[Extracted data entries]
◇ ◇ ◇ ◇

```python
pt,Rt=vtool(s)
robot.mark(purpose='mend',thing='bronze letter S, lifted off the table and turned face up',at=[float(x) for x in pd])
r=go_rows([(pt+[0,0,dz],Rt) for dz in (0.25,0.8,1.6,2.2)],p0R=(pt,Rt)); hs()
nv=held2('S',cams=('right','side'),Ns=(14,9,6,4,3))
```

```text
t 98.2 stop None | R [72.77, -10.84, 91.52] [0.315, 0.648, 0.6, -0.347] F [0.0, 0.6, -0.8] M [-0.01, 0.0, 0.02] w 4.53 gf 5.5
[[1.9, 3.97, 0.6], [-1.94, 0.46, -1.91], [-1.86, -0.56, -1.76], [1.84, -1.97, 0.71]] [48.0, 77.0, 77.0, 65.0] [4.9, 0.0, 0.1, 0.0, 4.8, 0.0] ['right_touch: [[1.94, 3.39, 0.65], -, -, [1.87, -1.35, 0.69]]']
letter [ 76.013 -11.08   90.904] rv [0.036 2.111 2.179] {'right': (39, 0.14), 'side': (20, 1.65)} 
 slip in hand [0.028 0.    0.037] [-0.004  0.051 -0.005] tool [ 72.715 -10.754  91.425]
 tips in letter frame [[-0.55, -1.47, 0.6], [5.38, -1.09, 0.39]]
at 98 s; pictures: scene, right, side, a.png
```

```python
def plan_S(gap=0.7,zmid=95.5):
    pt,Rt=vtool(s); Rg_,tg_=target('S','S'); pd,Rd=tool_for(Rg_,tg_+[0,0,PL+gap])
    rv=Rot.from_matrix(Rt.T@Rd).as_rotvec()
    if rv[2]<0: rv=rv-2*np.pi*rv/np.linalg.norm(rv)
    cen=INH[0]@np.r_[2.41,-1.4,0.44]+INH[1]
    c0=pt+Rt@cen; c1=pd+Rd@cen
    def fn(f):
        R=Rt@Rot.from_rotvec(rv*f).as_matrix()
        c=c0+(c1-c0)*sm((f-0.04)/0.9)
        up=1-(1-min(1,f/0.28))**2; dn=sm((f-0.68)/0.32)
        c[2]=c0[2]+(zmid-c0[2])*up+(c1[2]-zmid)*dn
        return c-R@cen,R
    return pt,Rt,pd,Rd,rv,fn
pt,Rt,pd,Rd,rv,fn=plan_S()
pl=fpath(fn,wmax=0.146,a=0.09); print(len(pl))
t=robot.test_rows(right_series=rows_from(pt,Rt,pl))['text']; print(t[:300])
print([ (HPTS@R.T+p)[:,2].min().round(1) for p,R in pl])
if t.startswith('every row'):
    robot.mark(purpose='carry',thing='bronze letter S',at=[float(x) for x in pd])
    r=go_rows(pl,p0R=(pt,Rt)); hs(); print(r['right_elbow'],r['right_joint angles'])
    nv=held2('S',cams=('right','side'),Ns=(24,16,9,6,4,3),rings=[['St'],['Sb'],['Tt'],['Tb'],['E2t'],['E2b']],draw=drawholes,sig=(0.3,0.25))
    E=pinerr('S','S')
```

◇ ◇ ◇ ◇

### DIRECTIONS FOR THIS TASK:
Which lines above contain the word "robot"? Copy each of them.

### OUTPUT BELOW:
robot.mark(purpose='mend',thing='bronze letter S, lifted off the table and turned face up',at=[float(x) for x in pd])
t=robot.test_rows(right_series=rows_from(pt,Rt,pl))['text']; print(t[:300])
    robot.mark(purpose='carry',thing='bronze letter S',at=[float(x) for x in pd])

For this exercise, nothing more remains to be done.